Im normalen Leben müsste ein Betrug in einer solchen Größenordnung, auch noch beworben von Banken und Großkanzleien, als Gründung einer kriminellen Organisation gewertet werden, bei dem schon die Mitgliedschaft eine Straftat darstellen würde, nicht erst die Durchführung des geplanten Verbrechens. Im Allerheiligsten des Kapitalverkehrs allerdings, dem Bankwesen – eine Rechtskonstruktion, die genau dem Zweck dient, ein Auflösen von Verantwortung unmöglich zu machen – ist so etwas undenkbar. Allein die Gerichtsverfahren, um die Strafbarkeit dieses Betrugs festzustellen, brauchten bis Frühjahr 2020.

Das Schlimme ist, selbst diese zahnlosen Verfahren wegen Cum-Ex wirken inzwischen wie ein Relikt einer vergangenen Republik. Das, was aufkäme, würde man den ganzen Komplex Corona durcharbeiten, möchte man sich gar nicht mehr vorstellen. Aber es ist schon ersichtlich, dass dies nie geschehen wird. Es gibt schlicht keine politische Kraft, die dies durchzusetzen vermöchte und es sind ohnehin alle mit Krieg und wirtschaftlichem Untergang beschäftigt.

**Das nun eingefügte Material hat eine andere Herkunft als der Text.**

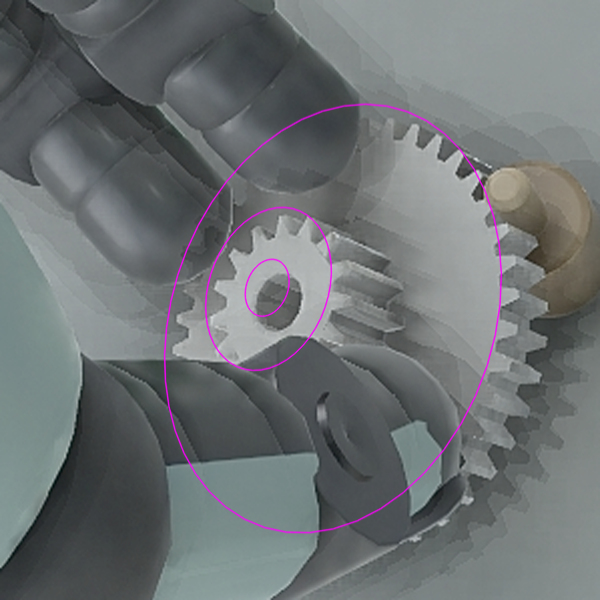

Wobei man eines nicht übersehen sollte: Wenn Banken in den Jahren 2008 bis 2011 zu einem nicht unbeträchtlichen Teil die kriminelle Plünderung der deutschen Staatskasse zu ihrem Geschäft gemacht haben, sagt das etwas über den Zustand der Ökonomie. Ebenso wie es die Raubzüge unter der Überschrift Corona tun. Sie belegen nämlich, dass nach dem Jahr 2008 der Normalzustand nie zurückkehrte, in dem es zwar immer Korruption und Betrug gab, aber nicht in diesem Ausmaß. Wenn jetzt ein ökonomischer Zusammenbruch in Folge der Sanktionen erfolgt, wird etwas ausgespielt, dessen Wurzeln spätestens im Jahr 2008 zu finden sind und das mit allerlei legalen und illegalen Kniffen bis jetzt hinausgezögert wurde. Cum-Ex ist da nur ein Puzzleteilchen. Die augenblicklich angedachten Verbrechen zur Rettung der großen Vermögen haben noch ganz andere Dimensionen.